Nico Asset Managers Distances Itself from Amaryllis Hotel Deal, Tells PAC It Warned of Risks

Fresh revelations before Parliament’s oversight committee have cast further scrutiny on the controversial acquisition of the Amaryllis Hotel by the Public Service Pension Trust Fund (PSPTF), after Nico Asset Managers Limited disclosed that it had strongly advised against the transaction.

Appearing before the Public Accounts Committee (PAC), Nico Asset Managers Chief Executive Officer Daniel Dunga told lawmakers that his firm had formally warned the Public Service Pension Trust Fund (PSPTF) that acquiring 100 percent of the Amaryllis Hotel posed significant financial risks to the pension fund.

Dunga explained that Nico Asset Managers, which served as an investment advisor to the pension fund, recommended a more cautious investment approach after reviewing the proposed acquisition in 2023. According to him, the firm’s analysis raised several critical concerns about the deal, particularly the financial implications of tying up such a large amount of pensioners’ money in a single property asset.

He told the committee that one of the key issues was liquidity risk — the ability of the fund to quickly convert the investment into cash should the need arise to meet pension obligations. For a pension fund, he said, liquidity is essential because it must be able to meet its obligations to beneficiaries at all times.

The asset manager also warned that projected financial returns from the hotel were unlikely to meet the investment performance expectations required by the pension fund. At the time of the assessment, the hotel was valued between K47 billion and K48.7 billion as of March 2023, a figure Dunga indicated represented a substantial capital commitment for a single asset that would also require continuous operational and maintenance costs.
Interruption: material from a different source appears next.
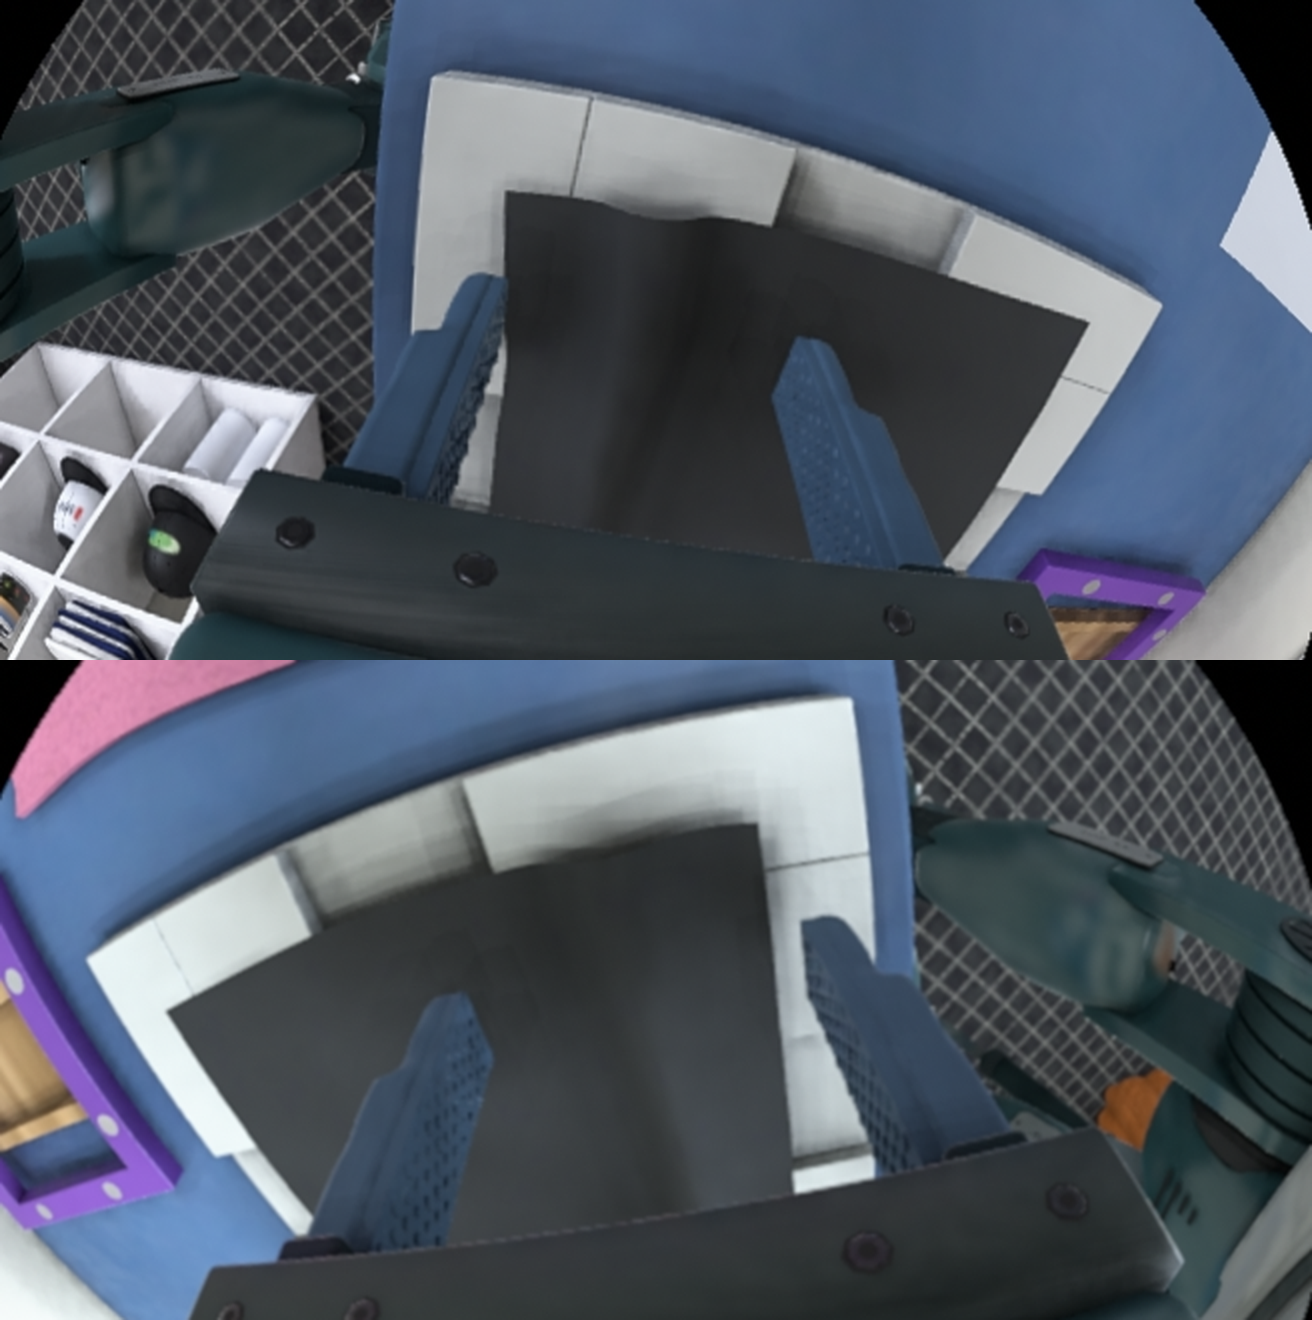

Instead of purchasing the hotel outright, Nico Asset Managers proposed a more conservative investment model designed to reduce exposure to risk. Dunga told the committee that the firm advised the Trust to seek a strategic investment partner, preferably an experienced international or local hotel management company capable of running the property efficiently.

Under that proposal, the Public Service Pension Trust Fund would have acquired a minority stake of at least 45 percent while the strategic partner would take responsibility for managing the hotel’s daily operations and leveraging industry expertise to improve performance and profitability.

However, despite the cautionary advice, the pension fund proceeded with the full acquisition of the hotel, a decision Dunga described as a “bold” move by the Trust’s leadership. The Trust justified the transaction as part of a broader strategy to diversify its investment portfolio, including expanding into real estate and hospitality assets.

The decision created a sharp divergence between the pension fund and its asset managers. Dunga disclosed that the disagreement ultimately led Nico Asset Managers to formally distance itself from the deal. On December 19, 2023, the firm wrote to the Trust withdrawing its recommendations and officially disengaging from the acquisition process.

The testimony forms part of an ongoing parliamentary investigation into the circumstances surrounding the acquisition, including questions about due diligence, valuation processes, and the protection of pensioners’ funds.

Members of the Public Accounts Committee are expected to continue questioning key stakeholders involved in the deal as they seek to determine whether the fiduciary duties owed to pension contributors were properly upheld. The acquisition of the Amaryllis Hotel has since become one of the most closely scrutinized public investment decisions in recent years, with lawmakers examining whether the transaction represented prudent financial management or an overly risky use of pensioners’ savings.